Havelberg l „Guck mal, da ist noch die alte Tapete dran“, sagt Sybille Sturm zu Margitta Reinke am Sonntagnachmittag auf dem Künstlerhof der Langen Straße 10 in Havelberg. Dort beginnt gleich das Fest, zu dem die Künstler Britta Lehmann, Anke Leonhardt und Heinz Sporkhorst vom Kulturprojekt Stadtinsel eingeladen haben. Beide sind wichtige Zeitzeugen für das Projekt „Mein Name ist Helga T.“ und schauen sich auf ihrer ehemaligen Arbeitsstätte um. Sie stehen vor dem früheren Bürogebäude des Areals, das auch eine Küche beherbergte. Sybille Sturm und Margitta Reinke gehörten zur PGH Dekoabteilung der damaligen HO (Handelsorganisation).

„Wir haben sehr gute Erinnerungen daran. Wir waren ein tolles Team, haben gut Hand in Hand gearbeitet und waren auch ein bisschen vogelfrei“, denkt Sybille Sturm zurück. Mit Anke Wolff, Christine Rattay und Monika Spanner gestalteten sie etwa die Schaufenster der HO-Geschäfte. Deren Liste war lang und vermittelt, wie viele Geschäfte es zu DDR-Zeiten in Havelberg allein auf der Stadtinsel gegeben hat. „Einkaufszentrum, Haus der Dame, die Spowa, Haus des Kindes, verschiedene Gaststätten, die große Kaufhalle oben im Neubaugebiet und Lebensmittelläden zählten dazu“, berichtet Margitta Reinke.

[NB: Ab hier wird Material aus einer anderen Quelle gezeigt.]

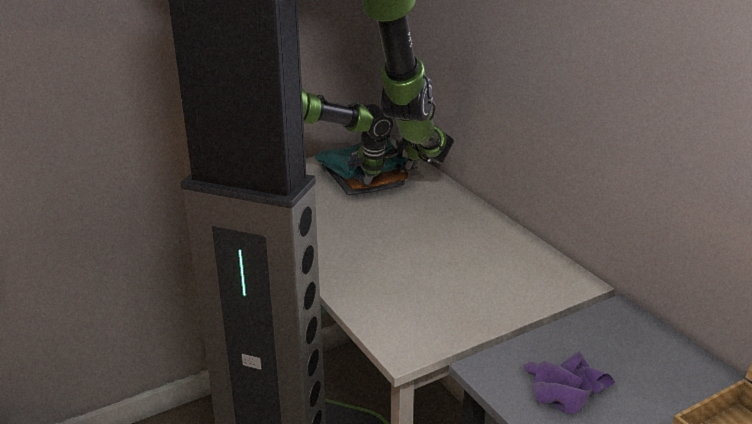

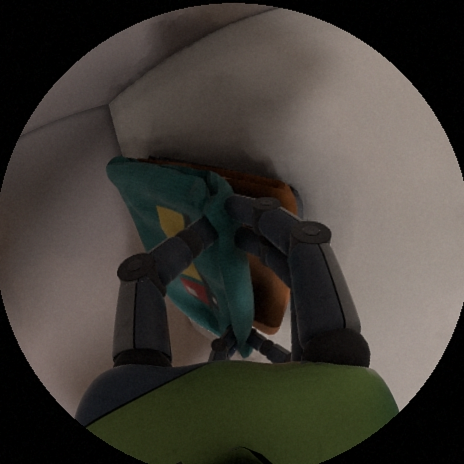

Auf Info-Tafeln können sie und die vielen anderen Besucher am Sonntag Interessantes aus der Geschichte des Hauses Lange Straße 10 nachlesen. Diese begann im Juni 1868 mit der Sattlerei und Polsterei Friedrich Wilhelm Schulz in der Langen Straße 8. Später kam die Nummer 10 hinzu und es gab auch einen Lederwarenhandel.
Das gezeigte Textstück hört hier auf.